Mesh systems have matured a lot, and these two represent different philosophies. The eero Pro 6E is the simplicity champion — Amazon made it dead simple at the cost of advanced controls. The Deco BE85 steps up to WiFi 7 territory in a 6E package, offering raw performance that eero can't match at a higher price.
TP-Link Deco BE85
The eero Pro 6E is the right pick for anyone who wants set-and-forget reliability and deep Alexa integration. If you have a large home, wired backhaul available, and want the fastest wireless throughput you can get from a mesh kit, the Deco BE85 is worth the premium.
Specs Comparison
| Spec | Amazon eero Pro 6E | TP-Link Deco BE85 |
|---|---|---|
| WiFi Standard | WiFi 6E (AXE5400) | WiFi 7 (BE19000) |
| Coverage per node | Up to 2000 sq ft | Up to 3000 sq ft |
| 2.5G Ports per node | 1 | 2 |
| Security Suite | eero Plus ($9.99/mo) | HomeCare (free) |
| Smart Home Hub | Thread + Zigbee | None |
| Tri-band | Yes | Yes |
| Approx. 2-node kit price | $300 | $500 |
Coverage and Mesh Performance
A two-node eero Pro 6E kit covers roughly 3500 sq ft, per Amazon's specs. In practice, users on r/eero report clean coverage in 2500–3000 sq ft homes with decent wall penetration. The Deco BE85's 6 GHz backhaul pushes faster speeds between nodes, which matters most in multi-story homes.
SmallNetBuilder's mesh tests show the BE85 delivering noticeably higher throughput in the -65 dBm test point versus eero Pro 6E — around 600 Mbps vs 380 Mbps. If you have clients far from the nodes, that delta is real.
App Experience
eero's app is genuinely the easiest mesh app out there. Adding nodes, pausing devices, and setting schedules takes seconds. The trade-off: no VLAN support, no advanced QoS, no custom DNS without a subscription.

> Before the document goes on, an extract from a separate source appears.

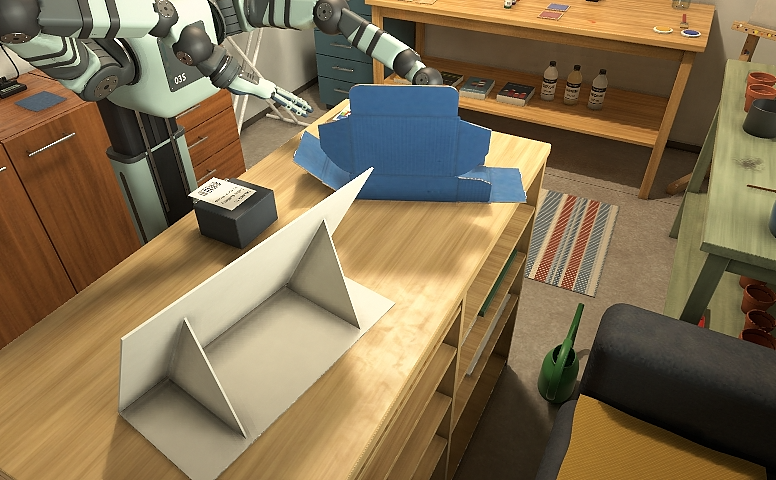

TP-Link Tether is more capable but also more cluttered. HomeCare's parental controls beat eero's basic ones, and you get device-level bandwidth visibility that eero hides behind eero Plus.
Privacy and Subscriptions
eero is an Amazon company, and your network data does flow through Amazon's cloud. eero Plus ($9.99/month) unlocks content filtering, VPN, and premium DNS. You don't need it for the router to work well, but some users won't love the model.
TP-Link HomeCare is free and on-device. The Deco app doesn't require cloud connectivity for basic features, though remote management does.
Setup and Reliability
eero's onboarding via QR code is the fastest in the category — under five minutes for two nodes. Deco is close behind. Both systems handle node failures gracefully.

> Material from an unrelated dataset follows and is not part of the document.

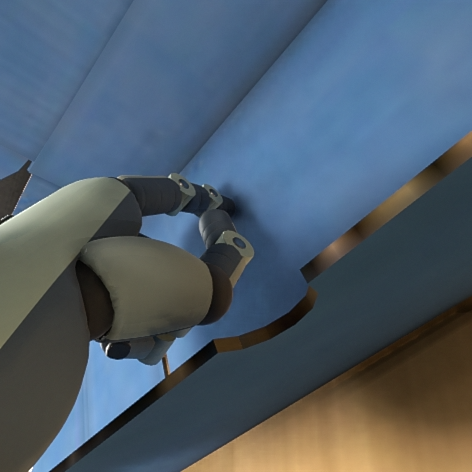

Long-term reliability: eero has been rock solid for most users over several years of deployment. Deco BE85 is newer, so there's less field data, but early reports are positive.
Amazon eero Pro 6E Strengths
- Fastest setup experience in mesh networking
- Deep Alexa and Amazon ecosystem integration
- Thread and Zigbee built-in for smart home
- Proven multi-year reliability
TP-Link Deco BE85 Strengths
- WiFi 7-class 6 GHz backhaul throughput
- Two 2.5 Gbps ports per node
- HomeCare security suite free for life
- More advanced traffic controls
Amazon eero Pro 6E Weaknesses
- Advanced features locked behind eero Plus subscription
- Amazon data privacy concerns
- No VLAN or advanced routing controls
TP-Link Deco BE85 Weaknesses
- Significantly more expensive per node
- TP-Link faces U.S. regulatory scrutiny
- App more complex for non-technical users
Best For
- a: Alexa households, renters, anyone who wants zero-fuss setup and a smart home hub built in
- b: Large homes, power users who want maximum throughput and free lifetime security features
FAQ
Does eero Pro 6E work well without eero Plus?

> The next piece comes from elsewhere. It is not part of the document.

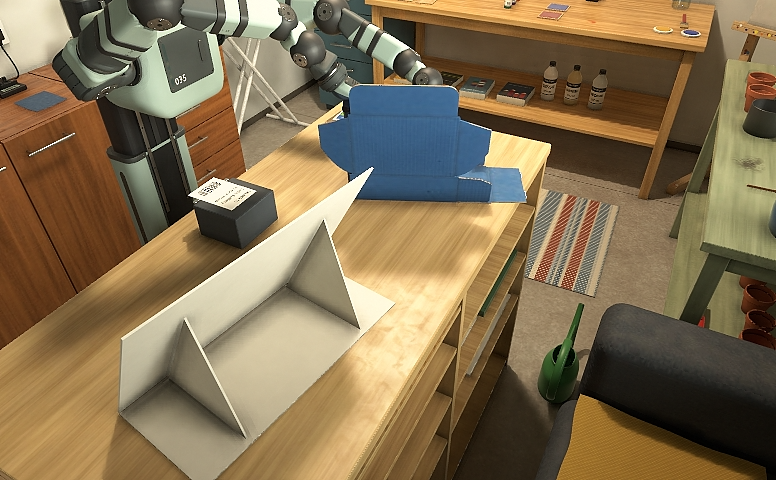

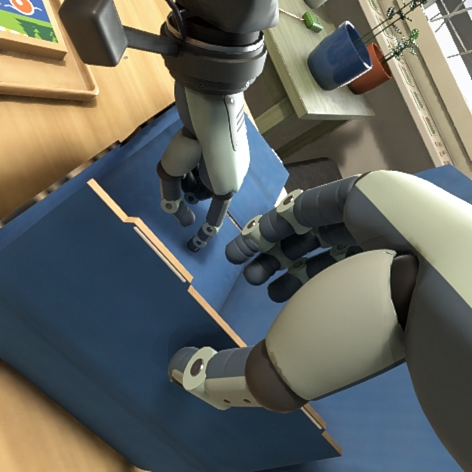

Yes. The core mesh functions perfectly without the subscription. You lose content filtering and premium DNS, but the router itself isn't crippled.
Can I add a wired backhaul to either system?
Both support wired Ethernet backhaul. It's the single biggest upgrade you can make to any mesh system — speeds effectively double.
Is the Deco BE85 future-proof with WiFi 7 clients?
It supports the WiFi 7 6 GHz band internally for backhaul, but the client-facing radios are 6E-class. You'll see WiFi 7 speeds on 6E clients, not full BE speeds.